Кому было худо, я не успел разобраться: аптекарь прикрыл за полицейским дверь.
— Ну? — грустно спросил Пранас, дожидавшийся меня на улице.
— Они, оказывается, уже позавчера ели рыбу.
В руке Пранаса о стенки садка билась щука. Она всю дорогу металась, и Пранас даже вытащил ее и дважды пристукнул булыжником. Но щука была на редкость живучая.

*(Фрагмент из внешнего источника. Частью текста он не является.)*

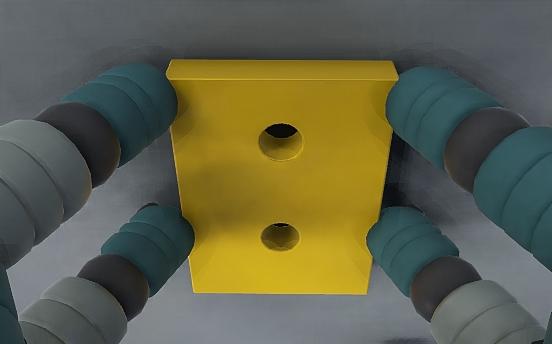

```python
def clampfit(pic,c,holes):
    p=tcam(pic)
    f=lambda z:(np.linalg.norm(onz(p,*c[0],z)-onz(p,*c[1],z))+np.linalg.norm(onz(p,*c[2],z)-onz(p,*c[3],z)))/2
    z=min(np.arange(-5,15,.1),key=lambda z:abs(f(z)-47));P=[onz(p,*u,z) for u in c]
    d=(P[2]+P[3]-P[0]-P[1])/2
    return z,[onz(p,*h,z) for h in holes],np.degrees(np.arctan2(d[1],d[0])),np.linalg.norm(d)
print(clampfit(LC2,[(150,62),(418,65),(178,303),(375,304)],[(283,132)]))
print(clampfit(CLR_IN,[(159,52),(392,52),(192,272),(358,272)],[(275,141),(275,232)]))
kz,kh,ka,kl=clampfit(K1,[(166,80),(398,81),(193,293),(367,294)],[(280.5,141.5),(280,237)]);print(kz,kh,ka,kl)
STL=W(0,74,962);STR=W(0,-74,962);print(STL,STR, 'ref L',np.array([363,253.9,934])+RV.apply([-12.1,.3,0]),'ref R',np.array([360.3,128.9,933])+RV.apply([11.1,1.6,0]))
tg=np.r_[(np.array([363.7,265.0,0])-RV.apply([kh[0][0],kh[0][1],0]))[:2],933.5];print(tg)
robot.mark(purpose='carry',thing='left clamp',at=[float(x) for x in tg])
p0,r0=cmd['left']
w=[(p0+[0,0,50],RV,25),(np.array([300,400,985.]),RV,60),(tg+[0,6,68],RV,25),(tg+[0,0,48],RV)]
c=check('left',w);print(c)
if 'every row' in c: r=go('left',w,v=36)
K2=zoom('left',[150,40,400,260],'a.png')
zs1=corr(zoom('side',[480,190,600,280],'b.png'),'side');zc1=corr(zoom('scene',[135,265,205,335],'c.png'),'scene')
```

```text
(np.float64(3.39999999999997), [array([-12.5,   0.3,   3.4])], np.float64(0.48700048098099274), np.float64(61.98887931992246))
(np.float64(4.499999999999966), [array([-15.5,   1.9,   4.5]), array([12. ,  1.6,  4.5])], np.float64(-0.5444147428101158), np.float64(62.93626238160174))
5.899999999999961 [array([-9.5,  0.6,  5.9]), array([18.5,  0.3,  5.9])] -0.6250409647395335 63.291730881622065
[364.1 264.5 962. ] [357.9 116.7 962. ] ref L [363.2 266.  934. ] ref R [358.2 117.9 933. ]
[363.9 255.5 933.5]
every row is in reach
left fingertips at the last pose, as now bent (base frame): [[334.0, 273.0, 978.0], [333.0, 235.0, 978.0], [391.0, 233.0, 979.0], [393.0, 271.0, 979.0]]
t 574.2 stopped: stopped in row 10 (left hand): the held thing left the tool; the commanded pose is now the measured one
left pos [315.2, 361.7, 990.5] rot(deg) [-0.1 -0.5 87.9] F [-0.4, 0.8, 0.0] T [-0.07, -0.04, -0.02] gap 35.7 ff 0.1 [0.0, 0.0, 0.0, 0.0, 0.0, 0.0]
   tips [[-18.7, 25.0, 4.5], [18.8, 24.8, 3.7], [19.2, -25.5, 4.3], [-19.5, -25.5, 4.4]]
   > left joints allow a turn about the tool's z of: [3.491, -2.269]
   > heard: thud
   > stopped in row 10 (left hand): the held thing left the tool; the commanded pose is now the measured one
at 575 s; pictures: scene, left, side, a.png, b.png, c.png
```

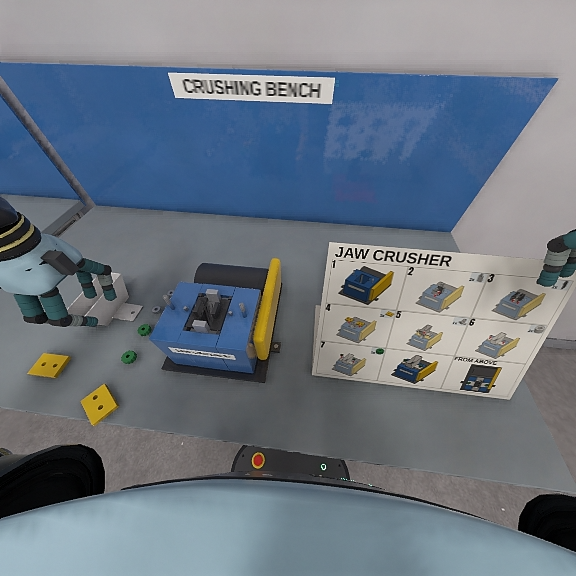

— К госпоже офицерше сам зайдешь, — пожалел я щуку. Я вообще жалел все живое: собак, кошек, рыб и особенно гусей. Когда бабушка приносила от резника еще кровоточащего гуся или гусыню, какая-то картофелина застревала у меня в горле, и я никак не мог ее проглотить.
Господин офицер жил в двухэтажном доме, напротив костела. Мы вошли с Пранасом в калитку и увидели их прислугу, рябую Казе, поливавшую из лейки цветы.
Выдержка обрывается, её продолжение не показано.